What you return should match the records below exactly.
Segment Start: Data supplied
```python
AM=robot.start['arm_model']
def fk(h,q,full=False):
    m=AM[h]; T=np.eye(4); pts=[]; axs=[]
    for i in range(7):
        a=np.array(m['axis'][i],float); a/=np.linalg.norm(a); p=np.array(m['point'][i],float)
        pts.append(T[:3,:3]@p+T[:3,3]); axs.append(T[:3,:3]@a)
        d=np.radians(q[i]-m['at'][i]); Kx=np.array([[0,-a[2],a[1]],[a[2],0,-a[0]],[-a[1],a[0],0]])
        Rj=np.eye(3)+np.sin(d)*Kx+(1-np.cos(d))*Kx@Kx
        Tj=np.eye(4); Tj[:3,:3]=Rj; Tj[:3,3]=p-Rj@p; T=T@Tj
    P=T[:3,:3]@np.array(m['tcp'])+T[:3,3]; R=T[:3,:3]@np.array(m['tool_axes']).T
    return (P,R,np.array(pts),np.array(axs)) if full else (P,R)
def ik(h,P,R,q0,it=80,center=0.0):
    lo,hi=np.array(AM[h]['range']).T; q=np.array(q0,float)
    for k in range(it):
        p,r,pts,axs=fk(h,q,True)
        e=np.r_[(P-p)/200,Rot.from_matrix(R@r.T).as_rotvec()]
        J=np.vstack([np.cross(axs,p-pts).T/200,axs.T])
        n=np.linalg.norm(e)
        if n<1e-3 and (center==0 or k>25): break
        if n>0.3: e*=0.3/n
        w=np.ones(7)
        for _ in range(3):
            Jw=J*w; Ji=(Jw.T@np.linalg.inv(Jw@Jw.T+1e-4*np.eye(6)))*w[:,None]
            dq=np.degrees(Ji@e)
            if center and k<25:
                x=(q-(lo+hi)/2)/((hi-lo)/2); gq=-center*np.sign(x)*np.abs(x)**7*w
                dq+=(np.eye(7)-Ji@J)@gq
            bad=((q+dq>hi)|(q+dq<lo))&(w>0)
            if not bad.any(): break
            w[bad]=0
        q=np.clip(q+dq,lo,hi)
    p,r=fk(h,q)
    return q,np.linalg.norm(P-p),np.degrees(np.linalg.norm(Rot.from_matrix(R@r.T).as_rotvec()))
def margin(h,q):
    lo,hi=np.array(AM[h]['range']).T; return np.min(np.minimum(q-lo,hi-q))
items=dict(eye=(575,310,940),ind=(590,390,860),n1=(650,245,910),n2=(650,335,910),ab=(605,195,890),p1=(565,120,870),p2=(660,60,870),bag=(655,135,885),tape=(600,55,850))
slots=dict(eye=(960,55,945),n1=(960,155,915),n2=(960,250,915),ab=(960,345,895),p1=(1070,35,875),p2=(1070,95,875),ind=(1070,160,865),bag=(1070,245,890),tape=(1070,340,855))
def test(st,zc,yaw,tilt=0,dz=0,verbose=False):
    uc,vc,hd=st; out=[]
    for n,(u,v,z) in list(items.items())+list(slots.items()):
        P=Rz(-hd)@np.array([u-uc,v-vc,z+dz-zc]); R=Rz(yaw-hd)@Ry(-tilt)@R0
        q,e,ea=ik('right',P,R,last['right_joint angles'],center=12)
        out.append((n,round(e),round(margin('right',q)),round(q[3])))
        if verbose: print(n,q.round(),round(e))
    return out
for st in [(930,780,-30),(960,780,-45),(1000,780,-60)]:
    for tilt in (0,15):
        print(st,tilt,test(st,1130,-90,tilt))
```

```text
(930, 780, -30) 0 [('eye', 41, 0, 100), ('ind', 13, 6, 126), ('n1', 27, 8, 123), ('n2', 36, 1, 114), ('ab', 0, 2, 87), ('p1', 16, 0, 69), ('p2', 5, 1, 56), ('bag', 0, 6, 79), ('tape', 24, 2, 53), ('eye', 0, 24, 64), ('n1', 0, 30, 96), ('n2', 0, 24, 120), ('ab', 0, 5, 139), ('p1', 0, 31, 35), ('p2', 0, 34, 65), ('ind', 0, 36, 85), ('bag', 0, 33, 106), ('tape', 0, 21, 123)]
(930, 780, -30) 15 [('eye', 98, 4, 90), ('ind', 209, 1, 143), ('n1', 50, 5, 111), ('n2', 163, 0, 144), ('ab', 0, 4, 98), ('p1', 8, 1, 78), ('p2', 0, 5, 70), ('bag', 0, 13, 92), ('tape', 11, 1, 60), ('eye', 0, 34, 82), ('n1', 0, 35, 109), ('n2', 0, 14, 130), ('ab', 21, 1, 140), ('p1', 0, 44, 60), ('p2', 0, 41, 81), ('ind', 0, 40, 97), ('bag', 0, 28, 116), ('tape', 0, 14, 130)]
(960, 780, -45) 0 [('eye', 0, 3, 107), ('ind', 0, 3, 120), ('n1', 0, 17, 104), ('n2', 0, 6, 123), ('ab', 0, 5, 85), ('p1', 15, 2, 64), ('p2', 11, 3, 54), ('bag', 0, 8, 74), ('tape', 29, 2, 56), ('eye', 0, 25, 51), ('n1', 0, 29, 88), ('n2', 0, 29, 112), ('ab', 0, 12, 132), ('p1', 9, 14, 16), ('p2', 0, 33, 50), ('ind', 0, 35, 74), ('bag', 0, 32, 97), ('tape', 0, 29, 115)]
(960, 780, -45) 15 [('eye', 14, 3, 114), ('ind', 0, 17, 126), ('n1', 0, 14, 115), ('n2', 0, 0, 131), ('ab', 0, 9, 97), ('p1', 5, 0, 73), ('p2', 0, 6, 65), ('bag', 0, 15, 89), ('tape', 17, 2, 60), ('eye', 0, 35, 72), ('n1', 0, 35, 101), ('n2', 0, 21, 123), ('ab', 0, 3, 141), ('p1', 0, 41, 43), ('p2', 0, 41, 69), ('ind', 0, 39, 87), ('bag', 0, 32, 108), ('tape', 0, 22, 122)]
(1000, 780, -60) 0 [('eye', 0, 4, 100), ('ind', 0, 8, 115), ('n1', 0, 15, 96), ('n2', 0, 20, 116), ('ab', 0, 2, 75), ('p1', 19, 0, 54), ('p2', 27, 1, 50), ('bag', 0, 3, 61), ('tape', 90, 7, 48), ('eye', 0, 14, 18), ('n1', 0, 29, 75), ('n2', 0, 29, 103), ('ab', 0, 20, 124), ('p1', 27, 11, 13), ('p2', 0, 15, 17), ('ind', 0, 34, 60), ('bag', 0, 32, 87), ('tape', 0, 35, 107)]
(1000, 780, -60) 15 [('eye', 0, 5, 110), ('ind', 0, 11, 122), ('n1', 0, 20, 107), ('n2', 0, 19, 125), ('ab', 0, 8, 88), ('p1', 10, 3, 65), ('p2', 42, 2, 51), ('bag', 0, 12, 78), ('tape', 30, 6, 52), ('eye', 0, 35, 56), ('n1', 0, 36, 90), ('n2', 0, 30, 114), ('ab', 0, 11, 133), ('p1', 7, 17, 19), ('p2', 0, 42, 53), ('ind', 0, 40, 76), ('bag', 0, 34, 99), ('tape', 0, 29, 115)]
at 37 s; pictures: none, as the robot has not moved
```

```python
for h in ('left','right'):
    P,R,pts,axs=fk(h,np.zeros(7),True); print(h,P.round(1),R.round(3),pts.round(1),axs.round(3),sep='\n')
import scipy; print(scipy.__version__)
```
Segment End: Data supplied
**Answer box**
```python
AM=robot.start['arm_model']
def fk(h,q,full=False):
    m=AM[h]; T=np.eye(4); pts=[]; axs=[]
    for i in range(7):
        a=np.array(m['axis'][i],float); a/=np.linalg.norm(a); p=np.array(m['point'][i],float)
        pts.append(T[:3,:3]@p+T[:3,3]); axs.append(T[:3,:3]@a)
        d=np.radians(q[i]-m['at'][i]); Kx=np.array([[0,-a[2],a[1]],[a[2],0,-a[0]],[-a[1],a[0],0]])
        Rj=np.eye(3)+np.sin(d)*Kx+(1-np.cos(d))*Kx@Kx
        Tj=np.eye(4); Tj[:3,:3]=Rj; Tj[:3,3]=p-Rj@p; T=T@Tj
    P=T[:3,:3]@np.array(m['tcp'])+T[:3,3]; R=T[:3,:3]@np.array(m['tool_axes']).T
    return (P,R,np.array(pts),np.array(axs)) if full else (P,R)
def ik(h,P,R,q0,it=80,center=0.0):
    lo,hi=np.array(AM[h]['range']).T; q=np.array(q0,float)
    for k in range(it):
        p,r,pts,axs=fk(h,q,True)
        e=np.r_[(P-p)/200,Rot.from_matrix(R@r.T).as_rotvec()]
        J=np.vstack([np.cross(axs,p-pts).T/200,axs.T])
        n=np.linalg.norm(e)
        if n<1e-3 and (center==0 or k>25): break
        if n>0.3: e*=0.3/n
        w=np.ones(7)
        for _ in range(3):
            Jw=J*w; Ji=(Jw.T@np.linalg.inv(Jw@Jw.T+1e-4*np.eye(6)))*w[:,None]
            dq=np.degrees(Ji@e)
            if center and k<25:
                x=(q-(lo+hi)/2)/((hi-lo)/2); gq=-center*np.sign(x)*np.abs(x)**7*w
                dq+=(np.eye(7)-Ji@J)@gq
            bad=((q+dq>hi)|(q+dq<lo))&(w>0)
            if not bad.any(): break
            w[bad]=0
        q=np.clip(q+dq,lo,hi)
    p,r=fk(h,q)
    return q,np.linalg.norm(P-p),np.degrees(np.linalg.norm(Rot.from_matrix(R@r.T).as_rotvec()))
def margin(h,q):
    lo,hi=np.array(AM[h]['range']).T; return np.min(np.minimum(q-lo,hi-q))
items=dict(eye=(575,310,940),ind=(590,390,860),n1=(650,245,910),n2=(650,335,910),ab=(605,195,890),p1=(565,120,870),p2=(660,60,870),bag=(655,135,885),tape=(600,55,850))
slots=dict(eye=(960,55,945),n1=(960,155,915),n2=(960,250,915),ab=(960,345,895),p1=(1070,35,875),p2=(1070,95,875),ind=(1070,160,865),bag=(1070,245,890),tape=(1070,340,855))
def test(st,zc,yaw,tilt=0,dz=0,verbose=False):
    uc,vc,hd=st; out=[]
    for n,(u,v,z) in list(items.items())+list(slots.items()):
        P=Rz(-hd)@np.array([u-uc,v-vc,z+dz-zc]); R=Rz(yaw-hd)@Ry(-tilt)@R0
        q,e,ea=ik('right',P,R,last['right_joint angles'],center=12)
        out.append((n,round(e),round(margin('right',q)),round(q[3])))
        if verbose: print(n,q.round(),round(e))
    return out
for st in [(930,780,-30),(960,780,-45),(1000,780,-60)]:
    for tilt in (0,15):
        print(st,tilt,test(st,1130,-90,tilt))
```

```text
(930, 780, -30) 0 [('eye', 41, 0, 100), ('ind', 13, 6, 126), ('n1', 27, 8, 123), ('n2', 36, 1, 114), ('ab', 0, 2, 87), ('p1', 16, 0, 69), ('p2', 5, 1, 56), ('bag', 0, 6, 79), ('tape', 24, 2, 53), ('eye', 0, 24, 64), ('n1', 0, 30, 96), ('n2', 0, 24, 120), ('ab', 0, 5, 139), ('p1', 0, 31, 35), ('p2', 0, 34, 65), ('ind', 0, 36, 85), ('bag', 0, 33, 106), ('tape', 0, 21, 123)]
(930, 780, -30) 15 [('eye', 98, 4, 90), ('ind', 209, 1, 143), ('n1', 50, 5, 111), ('n2', 163, 0, 144), ('ab', 0, 4, 98), ('p1', 8, 1, 78), ('p2', 0, 5, 70), ('bag', 0, 13, 92), ('tape', 11, 1, 60), ('eye', 0, 34, 82), ('n1', 0, 35, 109), ('n2', 0, 14, 130), ('ab', 21, 1, 140), ('p1', 0, 44, 60), ('p2', 0, 41, 81), ('ind', 0, 40, 97), ('bag', 0, 28, 116), ('tape', 0, 14, 130)]
(960, 780, -45) 0 [('eye', 0, 3, 107), ('ind', 0, 3, 120), ('n1', 0, 17, 104), ('n2', 0, 6, 123), ('ab', 0, 5, 85), ('p1', 15, 2, 64), ('p2', 11, 3, 54), ('bag', 0, 8, 74), ('tape', 29, 2, 56), ('eye', 0, 25, 51), ('n1', 0, 29, 88), ('n2', 0, 29, 112), ('ab', 0, 12, 132), ('p1', 9, 14, 16), ('p2', 0, 33, 50), ('ind', 0, 35, 74), ('bag', 0, 32, 97), ('tape', 0, 29, 115)]
(960, 780, -45) 15 [('eye', 14, 3, 114), ('ind', 0, 17, 126), ('n1', 0, 14, 115), ('n2', 0, 0, 131), ('ab', 0, 9, 97), ('p1', 5, 0, 73), ('p2', 0, 6, 65), ('bag', 0, 15, 89), ('tape', 17, 2, 60), ('eye', 0, 35, 72), ('n1', 0, 35, 101), ('n2', 0, 21, 123), ('ab', 0, 3, 141), ('p1', 0, 41, 43), ('p2', 0, 41, 69), ('ind', 0, 39, 87), ('bag', 0, 32, 108), ('tape', 0, 22, 122)]
(1000, 780, -60) 0 [('eye', 0, 4, 100), ('ind', 0, 8, 115), ('n1', 0, 15, 96), ('n2', 0, 20, 116), ('ab', 0, 2, 75), ('p1', 19, 0, 54), ('p2', 27, 1, 50), ('bag', 0, 3, 61), ('tape', 90, 7, 48), ('eye', 0, 14, 18), ('n1', 0, 29, 75), ('n2', 0, 29, 103), ('ab', 0, 20, 124), ('p1', 27, 11, 13), ('p2', 0, 15, 17), ('ind', 0, 34, 60), ('bag', 0, 32, 87), ('tape', 0, 35, 107)]
(1000, 780, -60) 15 [('eye', 0, 5, 110), ('ind', 0, 11, 122), ('n1', 0, 20, 107), ('n2', 0, 19, 125), ('ab', 0, 8, 88), ('p1', 10, 3, 65), ('p2', 42, 2, 51), ('bag', 0, 12, 78), ('tape', 30, 6, 52), ('eye', 0, 35, 56), ('n1', 0, 36, 90), ('n2', 0, 30, 114), ('ab', 0, 11, 133), ('p1', 7, 17, 19), ('p2', 0, 42, 53), ('ind', 0, 40, 76), ('bag', 0, 34, 99), ('tape', 0, 29, 115)]
at 37 s; pictures: none, as the robot has not moved
```

```python
for h in ('left','right'):
    P,R,pts,axs=fk(h,np.zeros(7),True); print(h,P.round(1),R.round(3),pts.round(1),axs.round(3),sep='\n')
import scipy; print(scipy.__version__)
```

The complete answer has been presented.